Но тут, совершенно внезапно, при мысли об этом собрании мне стало как-то не по себе. Я заволновался. Я всегда уважал актеров, имеющих собственные убеждения, тех людей, что в старые добрые времена назывались леваками или как-то еще. Что бы люди ни говорили, эти парни и девушки умели дружить. Только я-то никогда не ощущал никакой потребности в том, чтобы ставить свою подпись под чем-то таким политическим. Никогда не считал, что это на что-то повлияет, подпишу я эту штуку или нет.
Кроме того, я не любил просто так появляться на публике. Но сейчас я посмотрел на этого парнишку, а он посмотрел на меня, и я снова увидел то, как выглядели люди моего поколения много лет назад, и понял, что это собрание — не просто собрание или митинг, это попытка остановить мир от падения в пропасть. Сам-то я в это не верю, а вот для него это было не так, для него — а я сразу понял, что он тоже актер, — каждое такое мероприятие было как шоу, как представление, кладущее начало чему-то новому.

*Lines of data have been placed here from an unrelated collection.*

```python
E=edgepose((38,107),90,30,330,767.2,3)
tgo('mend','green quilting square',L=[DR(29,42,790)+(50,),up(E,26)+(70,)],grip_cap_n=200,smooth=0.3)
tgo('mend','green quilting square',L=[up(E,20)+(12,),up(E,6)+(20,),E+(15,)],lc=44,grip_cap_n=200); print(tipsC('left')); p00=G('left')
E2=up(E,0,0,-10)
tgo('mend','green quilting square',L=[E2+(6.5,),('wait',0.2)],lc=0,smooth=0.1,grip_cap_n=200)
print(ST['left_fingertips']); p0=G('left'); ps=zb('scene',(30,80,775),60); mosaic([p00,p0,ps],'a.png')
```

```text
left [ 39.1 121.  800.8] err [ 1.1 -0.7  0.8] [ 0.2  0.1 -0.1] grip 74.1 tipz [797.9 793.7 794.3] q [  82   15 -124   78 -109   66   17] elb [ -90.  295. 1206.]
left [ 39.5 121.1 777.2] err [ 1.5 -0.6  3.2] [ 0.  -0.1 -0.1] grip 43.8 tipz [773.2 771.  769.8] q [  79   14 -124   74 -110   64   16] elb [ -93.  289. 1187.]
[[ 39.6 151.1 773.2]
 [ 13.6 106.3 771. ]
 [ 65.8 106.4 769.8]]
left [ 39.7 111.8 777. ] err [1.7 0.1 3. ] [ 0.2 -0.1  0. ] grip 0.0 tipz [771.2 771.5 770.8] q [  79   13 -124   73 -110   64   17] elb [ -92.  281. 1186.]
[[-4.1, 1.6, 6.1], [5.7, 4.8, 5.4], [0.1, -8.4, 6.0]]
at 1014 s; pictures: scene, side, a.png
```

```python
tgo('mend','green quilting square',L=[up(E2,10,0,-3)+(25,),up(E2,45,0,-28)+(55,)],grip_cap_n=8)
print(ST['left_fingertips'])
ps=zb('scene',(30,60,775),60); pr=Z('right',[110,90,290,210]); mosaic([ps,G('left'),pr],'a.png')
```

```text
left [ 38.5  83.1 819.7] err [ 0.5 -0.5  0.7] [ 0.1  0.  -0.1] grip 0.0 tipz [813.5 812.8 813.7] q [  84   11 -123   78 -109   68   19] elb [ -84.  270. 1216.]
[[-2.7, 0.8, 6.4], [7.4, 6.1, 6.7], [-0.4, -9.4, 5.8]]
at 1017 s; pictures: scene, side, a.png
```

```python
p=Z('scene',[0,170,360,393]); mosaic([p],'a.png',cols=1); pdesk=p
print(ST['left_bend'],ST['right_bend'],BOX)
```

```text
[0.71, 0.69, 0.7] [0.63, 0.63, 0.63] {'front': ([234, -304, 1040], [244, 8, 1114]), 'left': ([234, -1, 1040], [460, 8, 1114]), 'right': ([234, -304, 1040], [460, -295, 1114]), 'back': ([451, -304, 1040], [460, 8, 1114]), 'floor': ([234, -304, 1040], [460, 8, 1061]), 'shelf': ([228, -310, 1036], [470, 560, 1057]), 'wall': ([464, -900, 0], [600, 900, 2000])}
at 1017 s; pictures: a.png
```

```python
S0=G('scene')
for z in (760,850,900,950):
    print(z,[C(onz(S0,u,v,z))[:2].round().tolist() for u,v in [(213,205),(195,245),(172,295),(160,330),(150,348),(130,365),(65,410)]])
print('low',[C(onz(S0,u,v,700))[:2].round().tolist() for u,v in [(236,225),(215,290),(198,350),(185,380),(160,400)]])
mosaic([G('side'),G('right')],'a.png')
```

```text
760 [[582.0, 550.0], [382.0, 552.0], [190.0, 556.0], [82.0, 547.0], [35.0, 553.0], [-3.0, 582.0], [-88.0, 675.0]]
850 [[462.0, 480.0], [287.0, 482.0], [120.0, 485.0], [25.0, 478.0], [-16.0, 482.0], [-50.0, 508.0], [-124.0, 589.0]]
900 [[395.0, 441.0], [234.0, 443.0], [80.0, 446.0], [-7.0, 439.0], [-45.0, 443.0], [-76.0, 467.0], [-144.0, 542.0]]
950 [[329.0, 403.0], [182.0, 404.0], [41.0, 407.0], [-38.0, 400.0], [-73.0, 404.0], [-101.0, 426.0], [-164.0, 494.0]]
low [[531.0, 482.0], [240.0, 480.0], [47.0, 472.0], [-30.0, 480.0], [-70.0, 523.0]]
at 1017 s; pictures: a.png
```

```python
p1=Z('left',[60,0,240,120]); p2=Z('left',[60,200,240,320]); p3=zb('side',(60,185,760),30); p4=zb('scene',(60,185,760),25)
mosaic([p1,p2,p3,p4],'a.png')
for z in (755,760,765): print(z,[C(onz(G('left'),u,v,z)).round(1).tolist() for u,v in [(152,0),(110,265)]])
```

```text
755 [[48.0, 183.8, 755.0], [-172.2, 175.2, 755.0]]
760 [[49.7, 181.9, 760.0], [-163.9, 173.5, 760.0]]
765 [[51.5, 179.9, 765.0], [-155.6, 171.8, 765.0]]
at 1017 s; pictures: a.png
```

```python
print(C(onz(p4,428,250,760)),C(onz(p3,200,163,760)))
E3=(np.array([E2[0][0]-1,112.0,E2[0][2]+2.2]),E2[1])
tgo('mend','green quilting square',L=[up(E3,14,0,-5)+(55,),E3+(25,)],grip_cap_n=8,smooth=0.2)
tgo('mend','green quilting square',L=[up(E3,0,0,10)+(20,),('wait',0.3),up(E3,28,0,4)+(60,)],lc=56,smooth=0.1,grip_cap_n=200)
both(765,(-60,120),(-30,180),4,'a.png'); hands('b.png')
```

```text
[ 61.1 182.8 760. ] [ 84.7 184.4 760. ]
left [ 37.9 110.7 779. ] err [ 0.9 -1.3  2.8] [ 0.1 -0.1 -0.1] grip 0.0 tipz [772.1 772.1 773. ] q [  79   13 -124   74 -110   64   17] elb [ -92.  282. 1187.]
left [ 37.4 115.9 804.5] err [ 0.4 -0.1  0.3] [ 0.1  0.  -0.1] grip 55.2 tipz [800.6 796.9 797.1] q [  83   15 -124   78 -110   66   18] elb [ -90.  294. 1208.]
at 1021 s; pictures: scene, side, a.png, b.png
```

Легко можно было заметить, что он все еще помнит все-все, что с ним когда-либо случалось, и что сам он на пути наверх, поднимается все выше и выше. Говоря по правде, я здорово боялся этого собрания, но у меня не хватило духу сказать ему, что это не будет иметь никакого значения, буду я в нем участвовать или нет. Так что мы пожали друг другу руки, и он даже обхватил мою руку другой рукой, словно мы были союзниками, или даже чтобы показать, что ему особенно отрадно, что человек старшего возраста намерен быть вместе с ними. Что-то в этом роде.
Когда он повернулся и вышел, я заметил, какое вытертое на заднице у него пальто — в этом месте материал был гораздо светлее, чем вокруг. Актер всегда замечает подобные вещи. Это означает, что он много сидит в этом пальто, да к тому же на не слишком мягких сиденьях, например, на бетонных цоколях колонн перед библиотекой на Сорок второй улице или даже на парковых скамейках или на каких-нибудь облезлых стульях в приемной перед офисом продюсера. А здесь тратит время на всякие собрания и митинги. Я вот просто не в состоянии, подумалось мне, представить себе хоть что-то, ради чего я стал бы сидеть и ждать, и мне стало жаль, что у меня нет ничего подобного. И в итоге пришел к тому, что даже порадовался, что пойду на это собрание. Отчего так вышло, не знаю.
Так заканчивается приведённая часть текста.